L’addiction repose sur « le circuit de la récompense » : ce sont les conduites instinctives (Pavlov). Le noyau primaire, inné, recherche du plaisir, c’est-à-dire de la dopamine et des endomorphines. Ces conduites instinctives se renforcent à l’aune des référents parentaux. Nous sommes donc conditionnés, et tous vulnérables, surtout à l’adolescence, où l’individu recherche des sensations fortes.
- L’individu est capable de prévenir ses propres addictions (ex : addiction au chocolat on n’en achète pas !) ; mais la violence passive vécue dans les familles, notamment lorsque l’un des membres est alcoolique, fait partie des facteurs de vulnérabilité familiale. On n’est donc pas tous égaux devant les substances : même la différence des sexes joue un rôle.
- Résister à ces déterminismes génétiques ou familiaux : comment ? En fuyant l’enfermement de l’alcoolisme dans une famille, où l’alcool et la violence vont souvent de pair. Dans un cadre éducatif, scolaire, une addiction est un facteur aggravant du comportement.
- Quelle est la responsabilité de la société dans l’instauration des addictions ? L’augmentation du tabagisme chez les femmes est le fruit d’une opération marketing de taille. La société crée donc des dépendances !
- Le schéma habituel de la mise en place d’une addiction est le suivant :
1. Expérimentation (importance de la transgression dans la mise en place des conduites addcitives); 2. Habitude (on ne s’en aperçoit pas) ; 3. Dépendance, servitude. Une personnalité pathologique peut alors se développer (phobies sociales, risques suicidaires).
- Quand le choix d’arrêter n’est pas fait : comment peut-on agir sur le plan pénal ? Le soin s’accompagne d’une obligation d’aller voir le médecin. Mais l’individu sait-il qu’il est addict ? Le médecin n’est pas un auxiliaire de justice. Il peut agir seulement si le patient est volontaire. Sinon, il le renvoie…Parfois seulement, la prise en charge est spontanée, ou sur conseil de la famille, ou du médecin.
- Le soin réel passe par l’apprentissage, l’éducation et l’information de l’individu. La répression ne sert pas à grand-chose, sinon à engorger les prisons et enrichir les Etats (même si des sanctions doivent être posées, elles ne résolvent pas le problème de fond). Il faut aussi le pousser à se repositionner, à prendre conscience des problèmes posés par son addiction pour lui et pour son entourage. Il doit (re)devenir responsable de lui-même et reprendre le dessus sur son addiction et ses comportements. Il y a souvent un trouble dépressif à la base de l’addiction (rappel : l’alcool est un désinhibiteur et un anxiolytique, pais aussi un dépressogène). Il faut aussi soigner les comorbidités. Tous les aspects de la personnalité doivent être pris en compte pour accompagner le patient. Il faut soigner l’altération de l’image de soi et travailler sur l’estime de soi.

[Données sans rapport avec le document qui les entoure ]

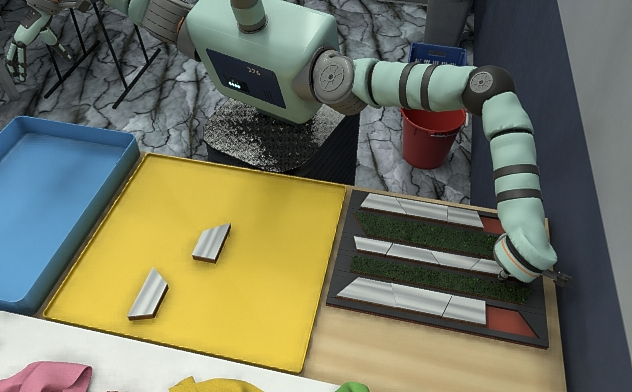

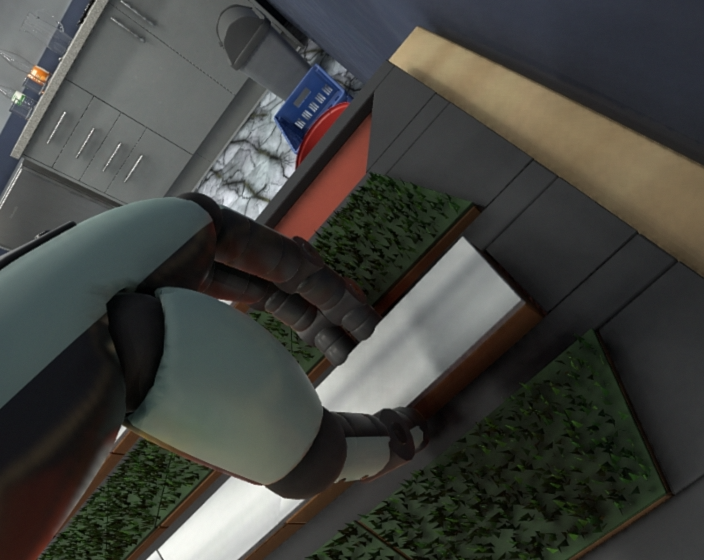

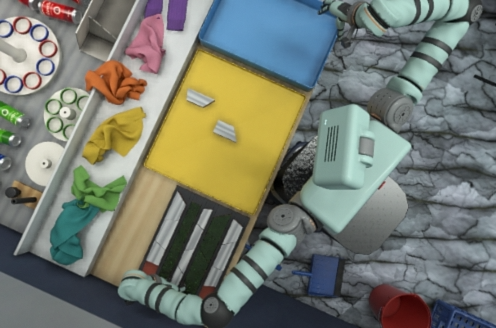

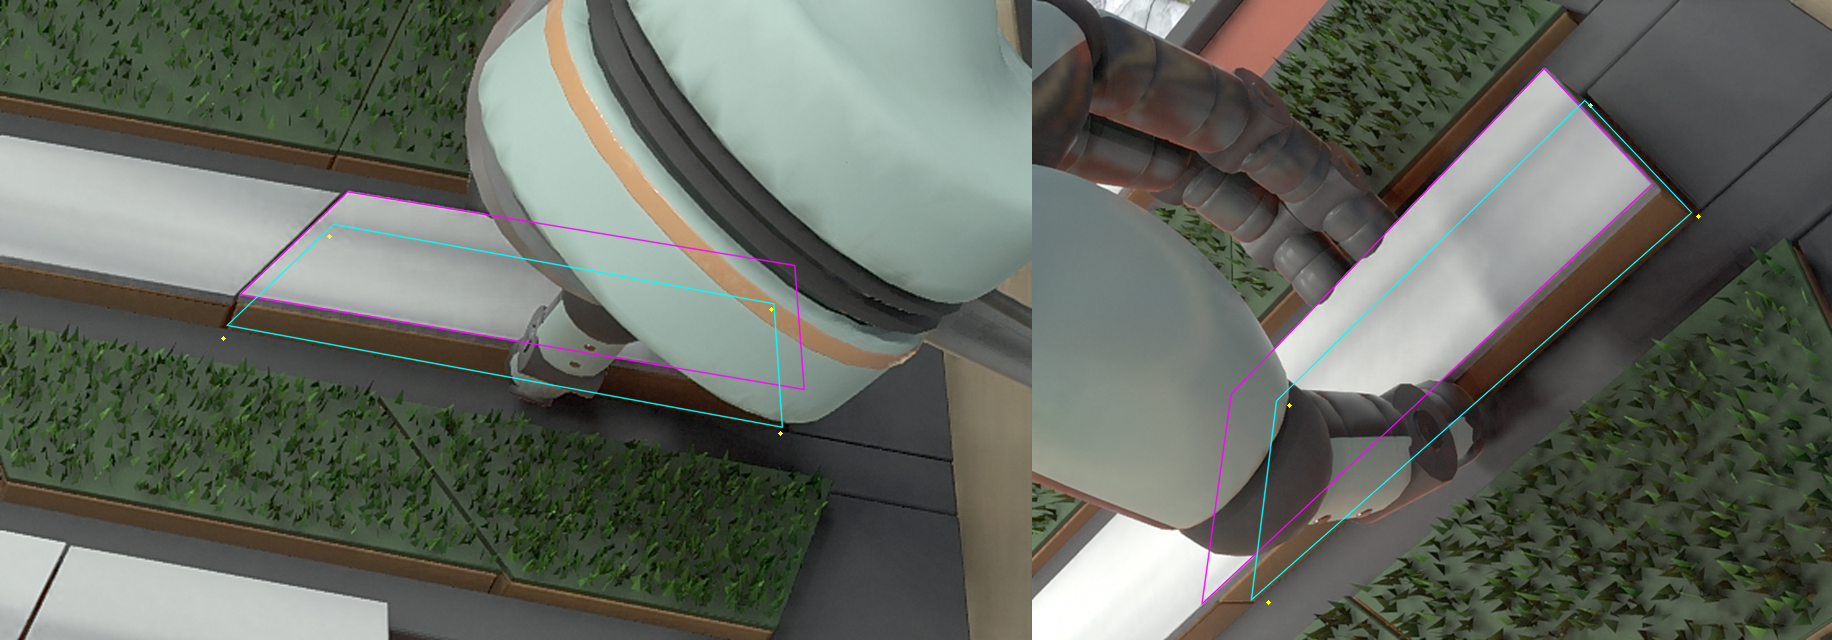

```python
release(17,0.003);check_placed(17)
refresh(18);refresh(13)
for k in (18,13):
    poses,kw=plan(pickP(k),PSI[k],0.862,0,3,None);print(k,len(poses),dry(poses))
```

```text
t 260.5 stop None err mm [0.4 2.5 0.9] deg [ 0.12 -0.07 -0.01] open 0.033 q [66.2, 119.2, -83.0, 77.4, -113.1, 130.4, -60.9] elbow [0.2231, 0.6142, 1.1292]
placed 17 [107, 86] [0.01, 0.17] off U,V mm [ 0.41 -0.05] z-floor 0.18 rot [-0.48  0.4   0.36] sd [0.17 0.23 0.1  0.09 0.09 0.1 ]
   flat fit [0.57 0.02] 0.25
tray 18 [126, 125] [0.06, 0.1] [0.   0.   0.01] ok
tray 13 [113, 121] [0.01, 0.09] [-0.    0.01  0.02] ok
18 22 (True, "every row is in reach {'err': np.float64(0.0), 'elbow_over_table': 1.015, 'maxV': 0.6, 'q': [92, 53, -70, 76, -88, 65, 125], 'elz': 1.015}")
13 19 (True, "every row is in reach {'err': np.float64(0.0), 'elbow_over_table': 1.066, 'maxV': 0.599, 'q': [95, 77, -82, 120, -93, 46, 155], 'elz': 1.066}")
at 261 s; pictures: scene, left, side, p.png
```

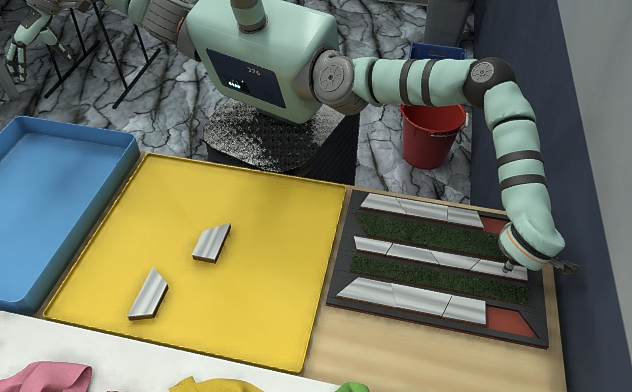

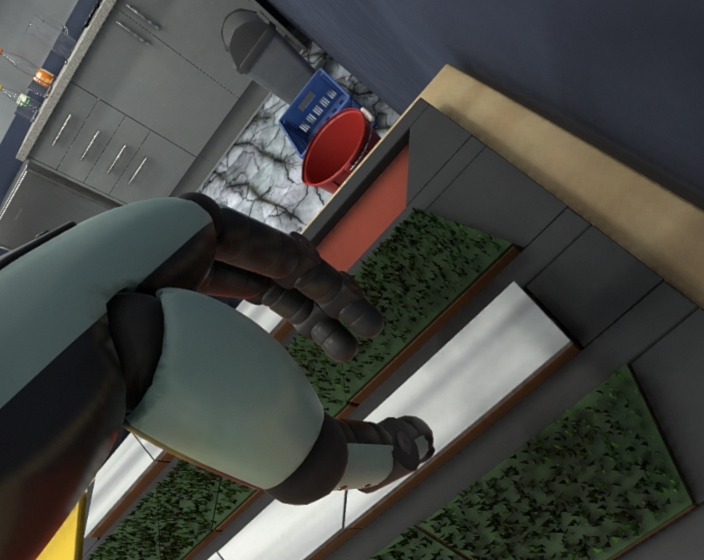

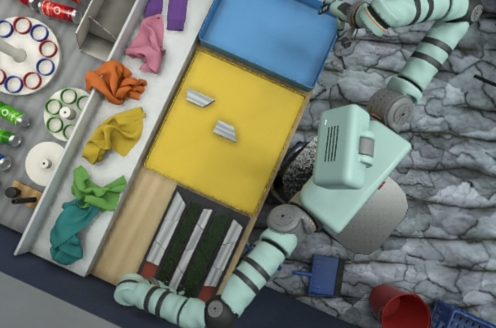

- Le sevrage est effectif ans 40% des cas. 20% deviennent complètement abstinents. Le but est de contrôler son addiction, et de réduire les risques. Comme le précise le Réseau Oté, les individus ont souvent du mal avec la réduction des risques. Or il s’agit de responsabiliser les individus face à leur geste. La question est : comment consommer sans se mettre en danger ?
- On souligne l’importance de la prévention, dès le primaire. Les addictions sont un problème de santé publique. Le syndrome d’alcoolisation fœtale (SAF) concerne 10% des grossesses. Dès le premier gramme d’alcool, le fœtus est atteint, et peut être concerné par les malformations, les troubles de la natalité, la déficience intellectuelle.

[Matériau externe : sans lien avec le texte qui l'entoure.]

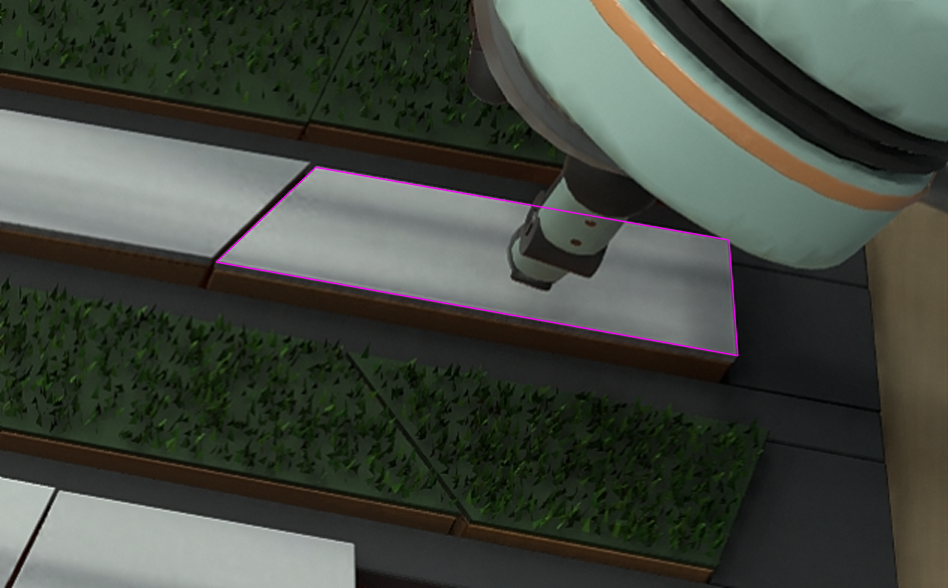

- La prévention devrait aussi se faire au niveau des médias, et notamment de la publicité. La société de consommation pousse les individus à agir selon le « je vois, je veux », dans l’immédiateté.

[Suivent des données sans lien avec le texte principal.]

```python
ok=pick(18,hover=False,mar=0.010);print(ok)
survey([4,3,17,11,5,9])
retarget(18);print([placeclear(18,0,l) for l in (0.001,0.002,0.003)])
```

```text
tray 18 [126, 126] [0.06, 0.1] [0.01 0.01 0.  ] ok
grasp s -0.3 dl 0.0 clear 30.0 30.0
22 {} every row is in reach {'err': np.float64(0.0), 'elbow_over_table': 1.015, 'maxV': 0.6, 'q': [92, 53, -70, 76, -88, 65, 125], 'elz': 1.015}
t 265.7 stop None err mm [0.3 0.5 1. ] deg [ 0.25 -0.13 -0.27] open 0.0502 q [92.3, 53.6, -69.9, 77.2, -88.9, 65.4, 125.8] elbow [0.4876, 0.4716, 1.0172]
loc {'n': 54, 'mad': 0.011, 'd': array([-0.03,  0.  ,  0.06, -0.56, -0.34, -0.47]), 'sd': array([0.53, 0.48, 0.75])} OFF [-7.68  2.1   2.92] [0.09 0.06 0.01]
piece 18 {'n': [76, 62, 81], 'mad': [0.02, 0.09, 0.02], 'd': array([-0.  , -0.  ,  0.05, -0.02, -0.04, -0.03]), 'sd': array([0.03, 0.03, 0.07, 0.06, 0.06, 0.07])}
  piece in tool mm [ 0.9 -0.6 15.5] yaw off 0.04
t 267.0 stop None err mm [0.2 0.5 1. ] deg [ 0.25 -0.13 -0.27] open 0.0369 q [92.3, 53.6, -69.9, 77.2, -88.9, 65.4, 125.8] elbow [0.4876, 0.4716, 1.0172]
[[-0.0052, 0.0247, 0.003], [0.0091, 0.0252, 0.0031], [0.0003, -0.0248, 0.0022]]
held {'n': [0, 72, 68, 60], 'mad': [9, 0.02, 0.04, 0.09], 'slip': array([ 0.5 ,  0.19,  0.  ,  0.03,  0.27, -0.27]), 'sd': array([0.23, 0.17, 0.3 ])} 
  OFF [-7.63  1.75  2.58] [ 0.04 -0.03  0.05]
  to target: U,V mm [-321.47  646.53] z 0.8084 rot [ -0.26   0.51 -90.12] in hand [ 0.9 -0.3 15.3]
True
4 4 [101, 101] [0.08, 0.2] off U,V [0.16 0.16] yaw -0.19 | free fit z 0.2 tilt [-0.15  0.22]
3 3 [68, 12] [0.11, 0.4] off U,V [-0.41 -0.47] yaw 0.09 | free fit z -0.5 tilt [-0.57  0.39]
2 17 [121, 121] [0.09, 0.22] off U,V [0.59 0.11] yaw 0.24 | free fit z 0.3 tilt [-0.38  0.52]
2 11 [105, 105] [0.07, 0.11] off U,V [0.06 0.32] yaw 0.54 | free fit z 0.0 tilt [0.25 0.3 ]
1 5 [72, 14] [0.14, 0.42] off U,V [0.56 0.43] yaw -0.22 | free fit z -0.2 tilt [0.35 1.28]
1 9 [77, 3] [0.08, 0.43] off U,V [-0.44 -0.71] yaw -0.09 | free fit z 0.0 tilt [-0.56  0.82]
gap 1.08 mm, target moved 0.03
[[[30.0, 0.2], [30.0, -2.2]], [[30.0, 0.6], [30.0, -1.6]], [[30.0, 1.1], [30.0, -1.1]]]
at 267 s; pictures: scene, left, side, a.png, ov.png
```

- Les prisons devraient jouer un rôle de rééducation, de réhabilitation.
La question des salles de shoot est actuellement discutée ; des expériences sont menées en milieu urbain afin de permettre aux toxicomanes de consommer dans des lieux sécurisés et encadrés. Cela fait partie du travail sur la réduction des risques. Les médecins aident les patients à se sortir petit à petit de leur souffrance et de leur dépendance, et cela permet d’éviter la recherche effrénée de la drogue, souvent liée à la violence et à la prostitution.